Il dibattito sulla 'Sezione 230'

Le accuse di Trump ai grandi social

Twitter è da sempre la piattaforma più amata dal presidente. Ma questo non ha impedito di includere il sito di microblogging nel trio accusato di censurare i conservatori. I repubblicani, anche nelle audizioni dei ceo al Congresso, hanno chiesto conto a Google, Facebook e Twitter di un presunto “shadow banning”, cioè di un “bando nascosto” che tende a penalizzare la diffusione dei contenuti in base all'orientamento politico.

Tutti hanno sempre negato, imputando alcuni episodi di censura (ammessi dallo stesso Dorsey) come inconvenienti tecnici. Fino a ora, Twitter aveva però difeso in modo integrale la libertà d'espressione di Trump, anche di fronte alle proteste degli utenti che sottolineavano come fosse lo stesso presidente – in alcuni casi – ad alimentare le bufale.

Le sue parole, aveva spiegato Twitter, erano in un certo senso giustificate dal suo ruolo. Il cinguettio, anche se improprio, merita di essere pubblicato per il solo fatto di essere stato scritto dal presidente degli Stati Uniti.

L'accusa di Trump e la replica di Twitter

Neanche questa volta c'è stata una vera “censura”. Twitter rimuove i cinguettii contrari alle regole della piattaforma, ma si limita a bollare quelli discutibili con un link che rimanda ad approfondimenti certificati (una funzione introdotta di recente). Martedì è successo per la prima volta con un post di Trump, che aveva affermato, senza alcuna prova, come il voto per posta avrebbero aumentano le frodi.
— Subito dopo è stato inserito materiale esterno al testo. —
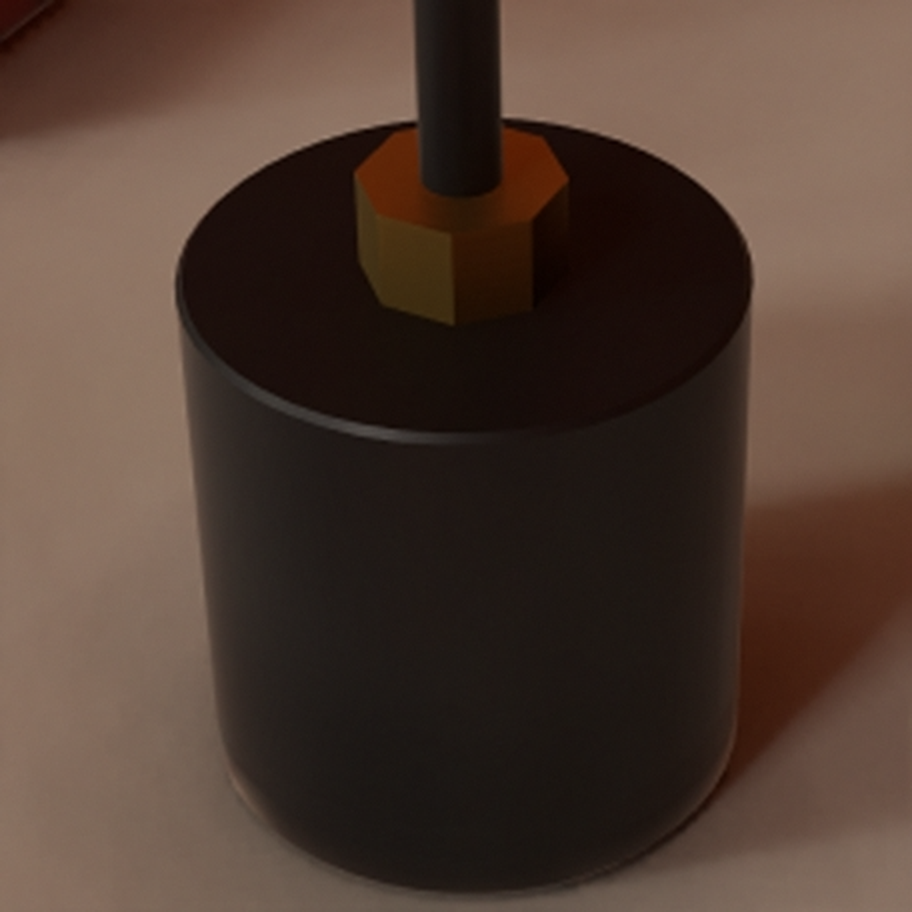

Il presidente non ci ha visto più. Ha accusato (sempre via Twitter) le “BigTech” di fare “tutto il possibile” per censurarlo in vista delle elezioni di fine anno. “Ci hanno già provato nel 2016 e hanno perso. Adesso stanno impazzendo”. Twitter ha tenuto il punto: “Vietiamo i tentativi di utilizzare i nostri servizi per manipolare o interrompere i processi civili, anche attraverso la distribuzione di informazioni false o fuorvianti sulle procedure o circostanze relative alla partecipazione” al voto. Cioè proprio il caso di Trump.

La spaccatura con Facebook

Dorsey ha replicato lo stesso concetto in un paio di cinguettii, aggiungendo che “questo non vuol dire essere 'arbitri della verità'”. Occhio alle virgolette. Perché questa, più che una risposta a Trump è una replica a Mark Zuckerberg. Poco prima, intervistato da FoxNews, il ceo di Facebook si era detto contrario a una soluzione che punisse le piattaforme.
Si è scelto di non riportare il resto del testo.